Von Andrea Fülgraf

Wo Roland sein Horn gar schauerlich erschallen ließ und als treuer Paladin Karls des Großen im Kampf gegen die Basken sein literarisch ewiges Ende fand, am Paß von Roncevalles, da begann unsere Reise eigentlich erst. Gewiß, wir waren schon durch halb Deutschland und Frankreich gefahren, um an die Pyrenäen zu gelangen, aber das war Anreise, ohne Stopp und Besichtigungen, auch ohne große Anteilnahme an der Landschaft. All das wollten wir uns für Spanien und insbesondere für Portugal aufheben. Ziel unserer Reise waren Portugal und die Algarve, aber für die Anfahrt hatten wir fast ebensoviel Zeit eingeplant wie für den Aufenthalt an der Küste, wir wollten das Land wirklich „erfahren“.

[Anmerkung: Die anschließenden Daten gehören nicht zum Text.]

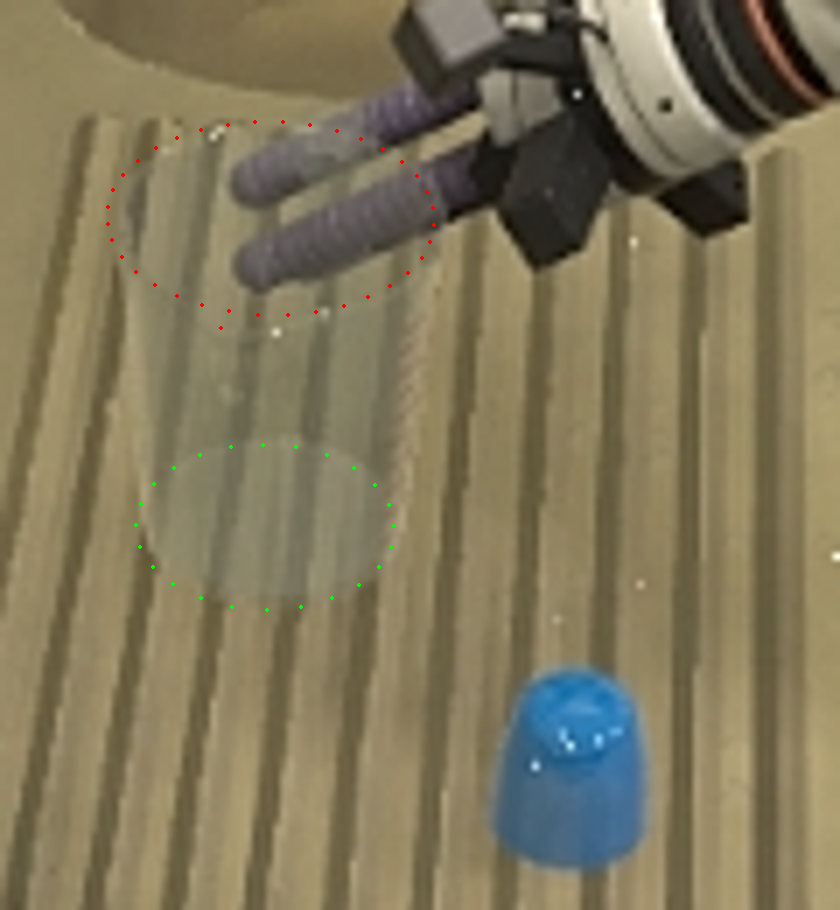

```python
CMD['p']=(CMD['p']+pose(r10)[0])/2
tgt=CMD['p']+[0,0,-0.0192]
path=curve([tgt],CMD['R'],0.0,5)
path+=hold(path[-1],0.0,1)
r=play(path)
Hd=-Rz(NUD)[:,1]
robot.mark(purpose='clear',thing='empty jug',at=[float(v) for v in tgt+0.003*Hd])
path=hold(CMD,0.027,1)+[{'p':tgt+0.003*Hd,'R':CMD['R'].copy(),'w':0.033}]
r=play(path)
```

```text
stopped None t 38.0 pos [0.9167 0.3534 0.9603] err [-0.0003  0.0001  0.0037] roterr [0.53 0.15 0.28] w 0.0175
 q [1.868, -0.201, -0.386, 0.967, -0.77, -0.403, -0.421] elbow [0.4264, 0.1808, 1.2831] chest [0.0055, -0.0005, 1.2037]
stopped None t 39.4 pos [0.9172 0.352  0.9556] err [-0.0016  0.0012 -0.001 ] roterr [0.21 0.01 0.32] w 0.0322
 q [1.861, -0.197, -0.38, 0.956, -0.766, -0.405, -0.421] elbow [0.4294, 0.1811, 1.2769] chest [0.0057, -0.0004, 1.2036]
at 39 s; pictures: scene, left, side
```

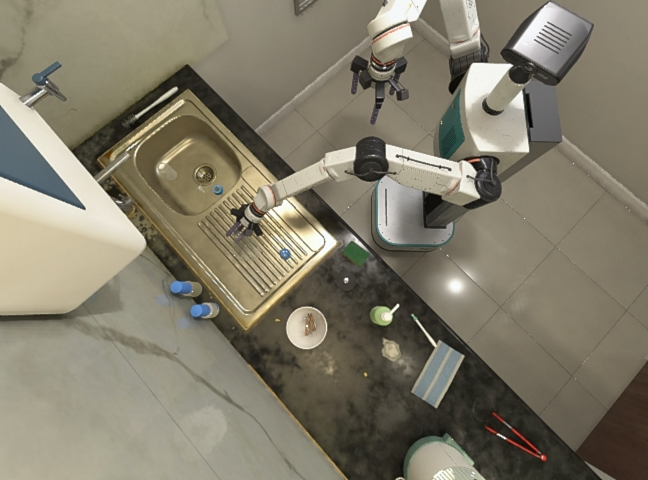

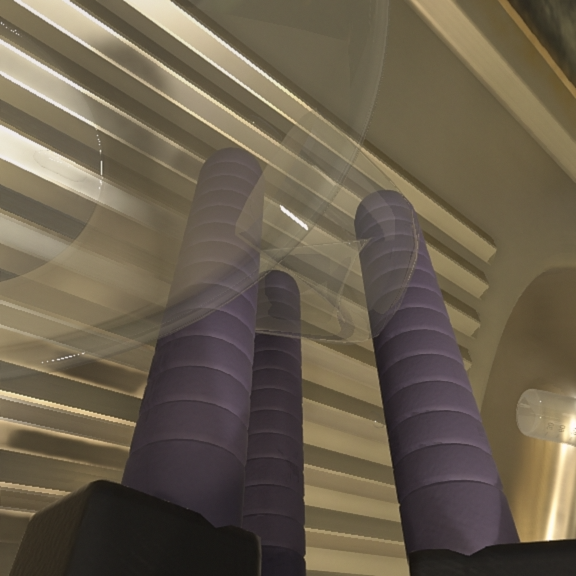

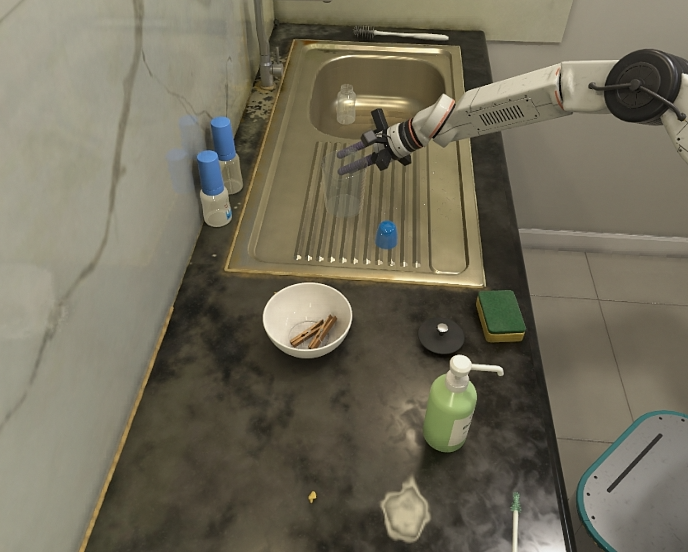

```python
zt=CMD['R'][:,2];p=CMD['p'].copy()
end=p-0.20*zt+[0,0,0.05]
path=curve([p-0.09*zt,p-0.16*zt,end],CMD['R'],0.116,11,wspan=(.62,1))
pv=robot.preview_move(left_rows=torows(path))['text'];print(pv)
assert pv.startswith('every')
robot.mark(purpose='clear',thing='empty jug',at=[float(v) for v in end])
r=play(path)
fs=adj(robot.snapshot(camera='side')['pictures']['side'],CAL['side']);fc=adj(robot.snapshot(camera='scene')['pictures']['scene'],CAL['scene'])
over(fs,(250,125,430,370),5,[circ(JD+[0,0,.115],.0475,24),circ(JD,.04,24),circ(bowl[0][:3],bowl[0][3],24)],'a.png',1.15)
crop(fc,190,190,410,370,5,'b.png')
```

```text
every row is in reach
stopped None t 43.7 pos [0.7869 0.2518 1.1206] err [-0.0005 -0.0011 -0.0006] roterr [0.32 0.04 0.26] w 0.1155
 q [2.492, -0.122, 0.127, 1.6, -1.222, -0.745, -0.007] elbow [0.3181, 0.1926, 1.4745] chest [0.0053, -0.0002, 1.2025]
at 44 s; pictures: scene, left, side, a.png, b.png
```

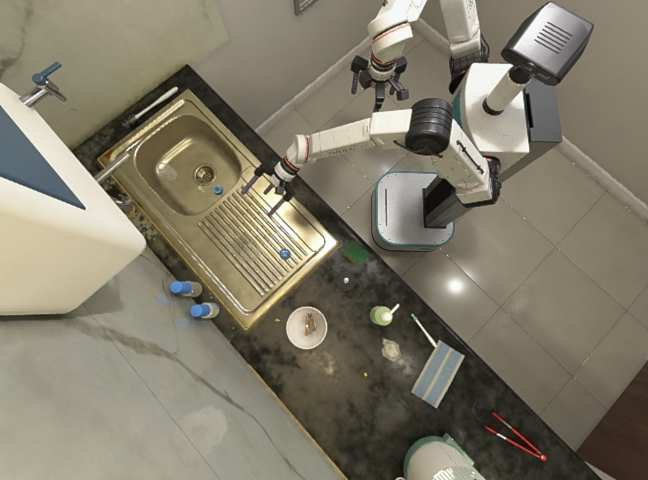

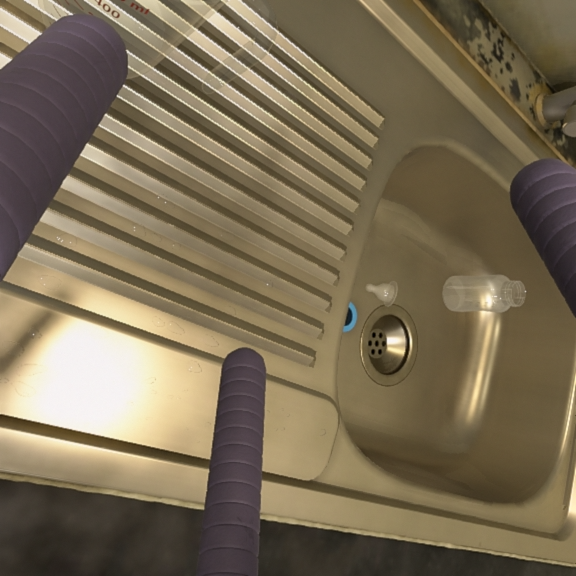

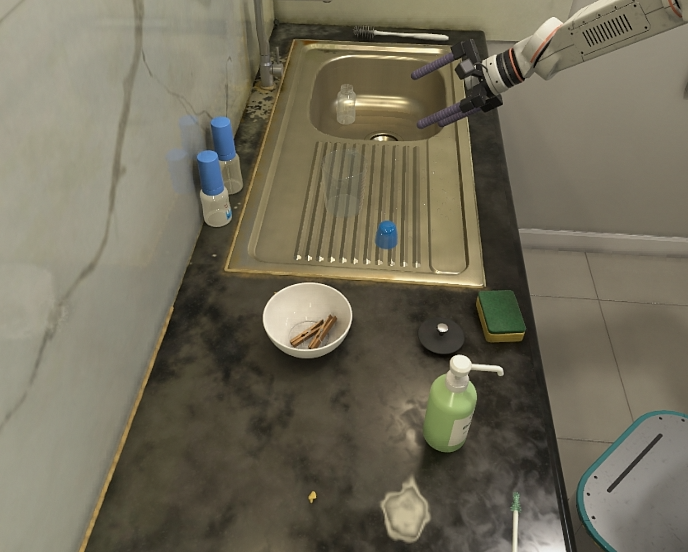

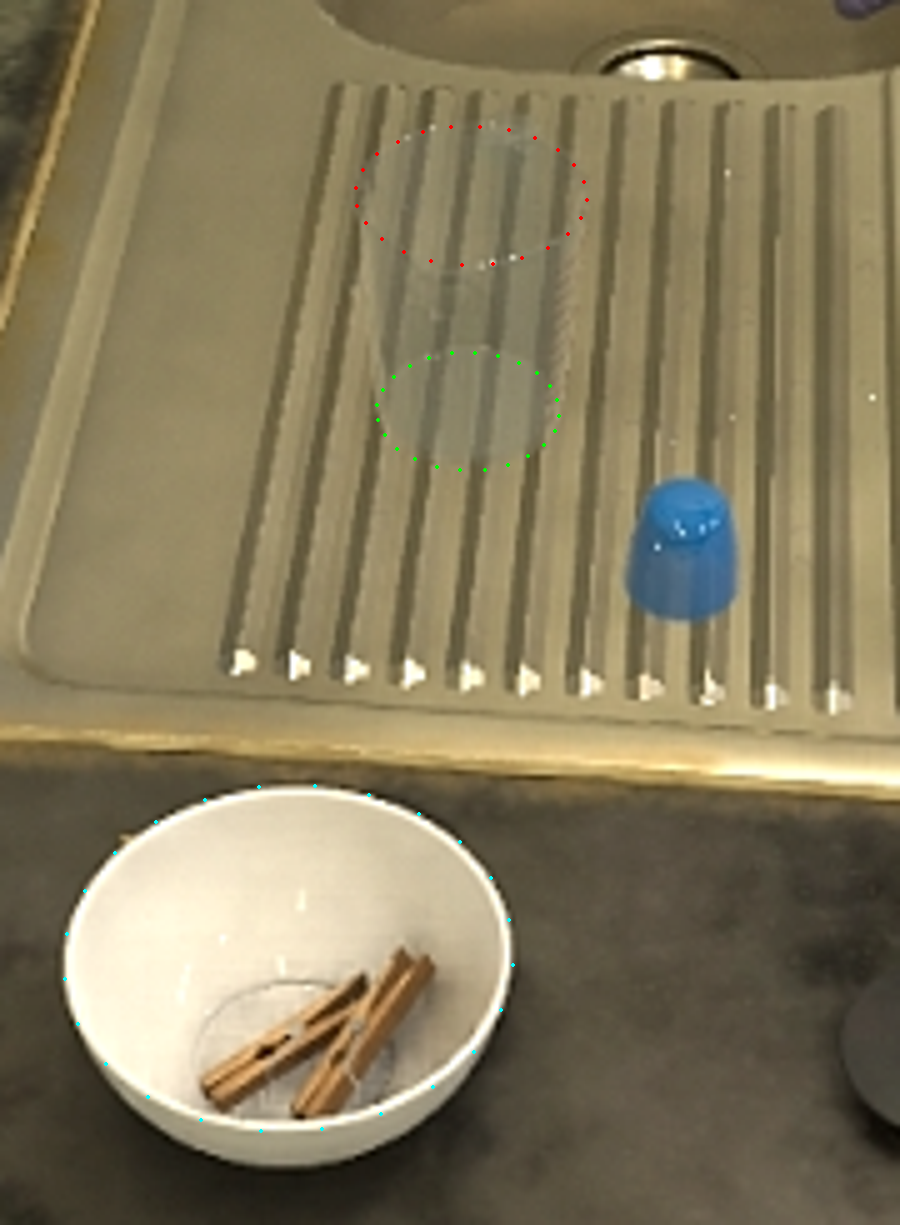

Am Fuß der Pyrenäen schwankten wir noch einmal, sollten wir wirklich auf kurvenreichen Nebenstraßen das Sperrgebirge durchfahren, wo wenige Kilometer weiter Autobahnen eine bequeme Überfahrt sicherten? Es blieb dabei, wir wechselten nach alter Automobilistenart von den grünen französischen Bergflanken hinüber auf die steinige spanische Seite, die nur Anwohner duldet, die zum Kampf um das Überleben auf dem kargen Grund bereit sind. Wer sich auf Roncevalles einläßt, der kommt auch nach Pamplona, für uns ein Grund zum Verweilen, obwohl kein Stierkampf anstand. Die belebte Altstadt und das romanische Viertel mit Kathedrale und Museum, mit den zahlreichen Zeugnissen der alten Grafschaft und heutigen Provinz Navarra, des Zentrums der Basken, forderten ihre Zeit.

Das Baskenland läßt seine Besucher nicht teilnahmslos an der Schlacht, den die Autonomiebewegung ETA gegen Madrid entfesselt hat. Überall Parolen, die das „weg von Spanien“ in allen Variationen wiederholen. Doch das Land macht keinen belagerten Eindruck, man begegnet in Pamplona nicht mehr Polizisten als in Barcelona. In Burgos fällt die Präsenz der Uniformierten schon eher ins Auge auf den eleganten Promenaden am Rio Alarzon, aber es ist auch nicht so, daß man die Kathedrale, einen der schönsten gotischen Kirchenbauten Spaniens, unter Polizeischutz besichtigen müßte.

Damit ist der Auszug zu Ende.